Resume Margins: Finding the Right Balance

Margins control the white space around the edges of your resume. They affect readability and how much content fits on the page.

  • Standard margins (1 inch): The safest default. One-inch margins on all four sides give the document a balanced, breathable look and are universally accepted.
  • Narrow margins (0.5 to 0.75 inches): Use these when you need extra room for content but do not want to spill onto a second page. Top and bottom margins can be slightly narrower than left and right without looking odd.
  • Avoid margins below 0.5 inches: Text that runs too close to the page edge may get clipped when printed and makes the resume feel cramped.

A good rule of thumb: if your resume looks like it has no breathing room, your margins are too tight. Step back and look at the page as a whole before finalizing.

Choosing the Right Resume Font

Your font choice sends a subtle message about your professionalism. Stick with clean, widely available typefaces that render well on screens and in print.

Best Fonts for Resumes

  • Calibri: Modern sans-serif, easy to read, and the default in most word processors.
  • Cambria: A polished serif font that works well for traditional industries like law and finance.
  • Helvetica / Arial: Clean and universally readable sans-serif options.
  • Garamond: Elegant serif that fits more text per line without feeling small.
  • Lato or Roboto: Contemporary web-safe fonts that look sharp on screens.

Fonts to Avoid

Do not use decorative, script, or novelty fonts such as Comic Sans, Papyrus, or Brush Script. These undermine credibility. Also avoid overly condensed fonts that sacrifice legibility for space.

Font Sizes That Work

Consistency and hierarchy are more important than the exact number, but these ranges are well tested:

  1. Your name: 14-16pt. This is the largest text on the page and anchors the header.
  2. Section headings (Experience, Education, Skills): 12-14pt, bold. Clear headings let recruiters jump to the sections they care about.
  3. Body text: 10-12pt. This is your main content size. Eleven points is a strong default for most fonts.
  4. Contact information: 10-11pt. Slightly smaller than body text is fine since this line is short and scannable.

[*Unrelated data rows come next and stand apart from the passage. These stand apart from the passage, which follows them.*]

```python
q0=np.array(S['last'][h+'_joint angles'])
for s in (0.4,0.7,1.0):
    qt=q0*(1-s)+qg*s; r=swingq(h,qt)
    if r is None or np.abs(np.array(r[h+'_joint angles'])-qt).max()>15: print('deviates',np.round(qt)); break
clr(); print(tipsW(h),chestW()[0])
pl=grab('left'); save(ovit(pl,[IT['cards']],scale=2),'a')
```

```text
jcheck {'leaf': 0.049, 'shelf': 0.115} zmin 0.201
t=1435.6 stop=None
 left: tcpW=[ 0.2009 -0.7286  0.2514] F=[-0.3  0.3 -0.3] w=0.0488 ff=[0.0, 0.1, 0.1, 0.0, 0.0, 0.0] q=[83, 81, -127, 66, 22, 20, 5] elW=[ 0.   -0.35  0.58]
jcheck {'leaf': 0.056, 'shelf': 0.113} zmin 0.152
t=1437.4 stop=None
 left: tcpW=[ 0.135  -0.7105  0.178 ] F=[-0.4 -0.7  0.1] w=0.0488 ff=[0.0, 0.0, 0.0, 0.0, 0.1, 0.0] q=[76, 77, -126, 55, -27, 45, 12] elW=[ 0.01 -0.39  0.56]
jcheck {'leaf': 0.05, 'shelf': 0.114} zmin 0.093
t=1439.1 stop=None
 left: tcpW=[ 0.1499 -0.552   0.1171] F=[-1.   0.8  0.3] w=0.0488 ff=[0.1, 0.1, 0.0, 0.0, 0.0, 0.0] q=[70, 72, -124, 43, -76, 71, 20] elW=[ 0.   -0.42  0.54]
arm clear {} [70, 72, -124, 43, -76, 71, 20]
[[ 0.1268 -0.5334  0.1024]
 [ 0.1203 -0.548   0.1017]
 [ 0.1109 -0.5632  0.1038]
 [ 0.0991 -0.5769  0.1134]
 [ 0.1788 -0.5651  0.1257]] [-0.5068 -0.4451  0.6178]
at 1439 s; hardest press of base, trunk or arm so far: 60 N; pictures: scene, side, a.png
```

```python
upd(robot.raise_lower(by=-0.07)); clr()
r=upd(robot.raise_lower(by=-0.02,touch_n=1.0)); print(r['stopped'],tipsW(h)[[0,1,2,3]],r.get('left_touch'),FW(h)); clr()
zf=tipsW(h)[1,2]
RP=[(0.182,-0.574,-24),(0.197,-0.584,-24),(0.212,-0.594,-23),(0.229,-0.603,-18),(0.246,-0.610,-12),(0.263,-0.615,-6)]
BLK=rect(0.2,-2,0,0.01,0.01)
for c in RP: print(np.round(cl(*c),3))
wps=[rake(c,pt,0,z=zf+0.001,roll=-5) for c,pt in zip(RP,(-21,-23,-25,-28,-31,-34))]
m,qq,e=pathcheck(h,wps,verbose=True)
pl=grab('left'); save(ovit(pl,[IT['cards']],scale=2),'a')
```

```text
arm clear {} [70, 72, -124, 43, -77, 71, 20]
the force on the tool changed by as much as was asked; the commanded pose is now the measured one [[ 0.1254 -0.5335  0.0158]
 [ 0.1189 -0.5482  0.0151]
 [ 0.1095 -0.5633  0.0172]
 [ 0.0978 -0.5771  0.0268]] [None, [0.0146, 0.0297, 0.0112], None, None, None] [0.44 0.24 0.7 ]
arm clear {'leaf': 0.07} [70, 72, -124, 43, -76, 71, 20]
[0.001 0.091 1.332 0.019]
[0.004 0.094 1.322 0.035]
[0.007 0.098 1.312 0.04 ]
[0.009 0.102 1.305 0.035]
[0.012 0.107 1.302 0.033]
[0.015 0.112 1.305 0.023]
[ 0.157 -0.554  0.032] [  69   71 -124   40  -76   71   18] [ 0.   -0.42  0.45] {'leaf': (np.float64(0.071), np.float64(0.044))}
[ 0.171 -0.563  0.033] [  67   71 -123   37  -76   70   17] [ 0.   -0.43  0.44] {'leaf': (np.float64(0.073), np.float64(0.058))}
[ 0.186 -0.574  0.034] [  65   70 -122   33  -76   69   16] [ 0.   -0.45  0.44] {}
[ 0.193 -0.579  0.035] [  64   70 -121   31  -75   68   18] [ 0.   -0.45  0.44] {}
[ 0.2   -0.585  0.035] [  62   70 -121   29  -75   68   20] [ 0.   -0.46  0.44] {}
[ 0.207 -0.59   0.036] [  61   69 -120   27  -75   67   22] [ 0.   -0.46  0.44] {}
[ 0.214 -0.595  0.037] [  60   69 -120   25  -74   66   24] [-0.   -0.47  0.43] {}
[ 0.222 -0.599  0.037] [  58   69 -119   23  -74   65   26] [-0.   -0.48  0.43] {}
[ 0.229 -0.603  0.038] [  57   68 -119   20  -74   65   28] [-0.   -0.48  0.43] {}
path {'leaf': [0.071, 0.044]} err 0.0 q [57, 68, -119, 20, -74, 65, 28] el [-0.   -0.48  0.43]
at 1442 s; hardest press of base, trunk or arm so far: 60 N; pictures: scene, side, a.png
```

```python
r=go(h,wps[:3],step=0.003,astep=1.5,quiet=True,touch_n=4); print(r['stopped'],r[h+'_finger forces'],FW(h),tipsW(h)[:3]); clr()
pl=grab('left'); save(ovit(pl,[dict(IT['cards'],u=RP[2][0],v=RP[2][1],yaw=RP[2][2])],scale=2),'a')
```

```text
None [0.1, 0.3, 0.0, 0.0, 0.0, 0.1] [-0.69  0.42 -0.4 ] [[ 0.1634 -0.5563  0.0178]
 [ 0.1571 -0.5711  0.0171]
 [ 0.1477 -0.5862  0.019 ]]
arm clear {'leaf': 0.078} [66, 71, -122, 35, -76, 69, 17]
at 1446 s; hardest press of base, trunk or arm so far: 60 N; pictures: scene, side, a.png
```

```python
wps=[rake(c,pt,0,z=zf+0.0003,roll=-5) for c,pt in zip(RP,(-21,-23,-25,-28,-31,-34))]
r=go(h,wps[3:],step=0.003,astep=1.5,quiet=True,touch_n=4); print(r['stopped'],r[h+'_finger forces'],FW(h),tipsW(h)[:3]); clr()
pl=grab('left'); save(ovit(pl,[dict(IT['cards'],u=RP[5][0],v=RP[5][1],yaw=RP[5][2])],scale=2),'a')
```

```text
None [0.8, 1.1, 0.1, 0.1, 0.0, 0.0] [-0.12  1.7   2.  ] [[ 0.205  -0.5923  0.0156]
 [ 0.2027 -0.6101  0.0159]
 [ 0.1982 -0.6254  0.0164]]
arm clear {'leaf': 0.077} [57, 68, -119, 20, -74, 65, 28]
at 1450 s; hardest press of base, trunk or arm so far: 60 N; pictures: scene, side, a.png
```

Never mix more than two font sizes for body-level text. Too many sizes create visual noise instead of clarity.

Spacing and Line Height

Proper spacing prevents the "wall of text" effect and guides the eye from section to section.

  • Line spacing: Set body text to 1.0 to 1.15 line height. Single spacing is standard for resumes and conserves space, but a touch of extra leading improves readability.
  • Space between sections: Add 8-12pt of space before each new section heading. This creates visual separation without blank lines eating your layout.
  • Space between job entries: 4-8pt between individual positions keeps entries distinct without fragmenting the page.
  • Bullet point spacing: Keep bullets tight, with 0-2pt space between each. Large gaps between bullets waste space and break the reading flow.

Section Order: What Goes Where

The order of your resume sections should place your strongest qualifications closest to the top. Here is a common order for most professionals:

  1. Header with name and contact information
  2. Professional summary or objective (see our resume summary examples for inspiration)
  3. Work experience in reverse chronological order
  4. Education
  5. Skills (learn more about this in our guide on how to list skills on a resume)
  6. Certifications, awards, or additional sections as relevant

Recent graduates with limited work experience may move Education above Experience. Career changers might lead with a Skills or Projects section. The principle stays the same: lead with what makes the strongest case.

Alignment and Visual Consistency

Left-align all body text. Centered text is acceptable only for your name and optionally your contact line. Right-aligned dates paired with left-aligned job titles create a clean two-point layout that recruiters are accustomed to scanning.

Ensure your formatting is consistent throughout the entire document. If your first job title is bold, every job title must be bold. If your first company name is italic, all company names must be italic. Inconsistency signals carelessness.

Single-Column vs. Multi-Column Layouts

Single-column layouts are the safest choice for ATS compatibility and are the standard for most industries. Content flows top to bottom, which is how both software and human readers naturally scan.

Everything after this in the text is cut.